March 27, 2006
 
NEWS ANALYSIS/COMMENTARY: Pocahontas County Landowners to County: Don’t Abuse Eminent Domain; Take Up State’s Offer
 
By HNN Staff
 
Snowshoe, WV (HNN) – Pocahontas County residents are fighting a proposed sewage treatment facility that would require seizing one family's land via eminent domain, according to a report on West Virginia Public Radio's "Inside Appalachia."
 
The facility would primarily serve the Snowshoe Mountain resort, which needs a larger sewage treatment facility in order to grow. According to WVPR reporter Emily Corio, about 1,800 of the 2,000 customers of the plant would be at Snowshoe.
 
The facility would be located at the tiny community of Slatyfork, near Snowshoe, on nine acres of land which currently belongs to the Sharp family. They own a bed-and-breakfast adjacent to the proposed site along Highway 219 and claim their business will suffer if the plant is built.
 
Tom Shipley, who runs the bed-and-breakfast, says 60 percent of the land in Pocahontas County is owned by the state and federal governments, yet the county wants to seize private land for the project.
 
The county offered the Sharps about $100,000, but the family won't sell. County officials will have to use eminent domain to obtain the property. This is only one of many
 
When Pocahontas County State Senator Walt Helmich heard about the controversy, he asked the governor to make nearby state land available. Gov.
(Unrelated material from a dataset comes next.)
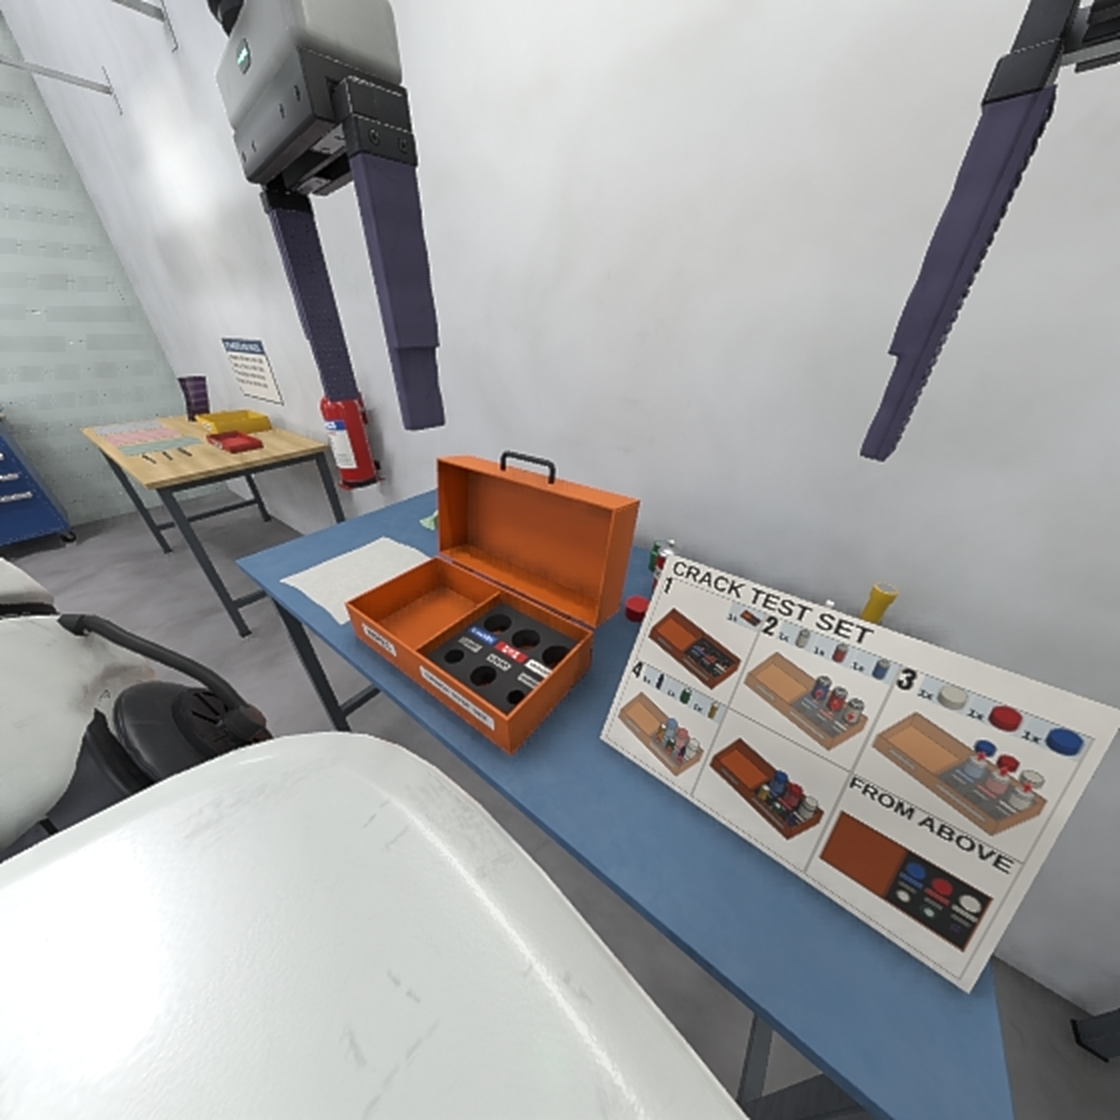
Joe Manchin agreed, and a plot of land near the current site could be transferred to the developer for at $1 fee to the county commission.
 
The county says the alternate site would increase the overall price tag of the project by $3 million dollars from its current $17 million.
 
While the Sharps and Shipley understand that $3 million dollars is a lot of money – about 18 percent of the project's current budget – they think the county should use the state's land instead of seizing private land.
 
The land itself may not be worth the $3 million, but eminent domain should only be used in cases when no alternative is available and when the project is essential to a community's survival.
 
In this case, other land is available and the plant is to foster growth, not sustain an existing community. The sewer project is a worthy one, but it is absolutely not appropriate to obtain private property by the extreme measure of eminent domain in order to save money to essentially benefit another private property owner or owners.